Tool for HeartConnexion® Living Tool:
Don’t Expect Your Critics to Applaud Your Growth

Our personal growth does not destroy our internal critic (or, whatever name you give it). That is the critical voice, sometimes whispering and often yelling, “OK, so you made it through BreakThrough, but you will fail out here!” “I’m still here, you didn’t do it right.” “See, you have so much more work to do. You just wasted your time.” “You can’t do anything right.” “No one else is struggling.” “Who are you kidding – – change your life?” Do any of these sound familiar?

While our internal critic has no basis in reality, the voice is so familiar and convincing. It is the voice that keeps away from discovering the fundamental lie we accepted out of out pain and past that we believe is the ultimate truth. When we realize that these are not messages from God, or anyone even remotely important, then we can begin counteract them with personal affirmations. While this may seem simplistic, taking this action reinforces our self-respect and the internal critic loses the power to control our lives.

Our internal critic may set us up for self-sabotage by using an external critic – those poisonous playmates we all seem to have. So often, we feel that the real test of the validity of our growth is the applause of our most negative critic. We share our heart with this critical person and then we are surprised when they criticize our changes and minimize our growth.

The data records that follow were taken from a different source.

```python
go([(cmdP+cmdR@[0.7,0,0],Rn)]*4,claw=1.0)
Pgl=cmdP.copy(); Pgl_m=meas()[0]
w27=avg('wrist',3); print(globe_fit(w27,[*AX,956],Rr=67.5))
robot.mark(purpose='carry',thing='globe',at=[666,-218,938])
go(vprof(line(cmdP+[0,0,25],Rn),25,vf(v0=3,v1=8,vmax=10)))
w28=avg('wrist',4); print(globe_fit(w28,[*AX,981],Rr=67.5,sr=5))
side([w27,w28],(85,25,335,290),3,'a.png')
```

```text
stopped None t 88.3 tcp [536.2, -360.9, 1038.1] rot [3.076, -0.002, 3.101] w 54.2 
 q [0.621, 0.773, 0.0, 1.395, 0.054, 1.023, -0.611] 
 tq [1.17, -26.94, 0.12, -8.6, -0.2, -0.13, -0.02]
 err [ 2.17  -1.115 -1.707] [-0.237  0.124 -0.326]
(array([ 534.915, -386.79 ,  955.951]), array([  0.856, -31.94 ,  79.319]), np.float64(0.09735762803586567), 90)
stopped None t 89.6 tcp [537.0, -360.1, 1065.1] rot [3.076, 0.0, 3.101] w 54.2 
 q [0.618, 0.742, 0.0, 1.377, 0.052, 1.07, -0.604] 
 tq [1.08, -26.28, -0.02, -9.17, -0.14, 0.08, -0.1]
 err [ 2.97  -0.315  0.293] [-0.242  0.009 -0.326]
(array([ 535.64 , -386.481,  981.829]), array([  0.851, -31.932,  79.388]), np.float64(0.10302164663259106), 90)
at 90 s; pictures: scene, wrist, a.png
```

Negative people have a pay-off for being stuck – no accountability! Your changes threaten their avoidance and defense systems. They will call you selfish and wrong for changing from the person you “should” be for them. Your growth can trigger their feelings of being abandoned (just like we may have been at other times) and spin them into angry rejection.

Stuck people will challenge you to remember your responsibility to them rather than encourage you to be responsible to yourself. They are often “fixer-upper” relationships and high maintenance people who choose to stay in self-pity. Expecting them to applaud your personal growth is unrealistic and self- defeating.

Use discretion about when and to whom you share your heart. Some friends may hear you and support you. Others will want to see your changes in action before they are ready to hear what you say. Sadly, some may never acknowledge your growth. The immediate reactions of others may be a poor test to determine the value of your growth. Do what you need to do in order to keep the affirmation of your worth, and then sharing your heart with others will result in enhanced self-respect and a value for others – even the ones who cannot acknowledge it yet.

Small Group Sharing:

  • What have you heard your internal critic say to you this week?
  • What affirmation did you give yourself? Or could you have given yourself?
  • Do you have “fixer-uppers” or high maintenance relationships in your life?
  • Have you felt worthy, respected or valued by someone in your life this week? How?
  • How would your life be different if you started using this tool for HeartConnexion living?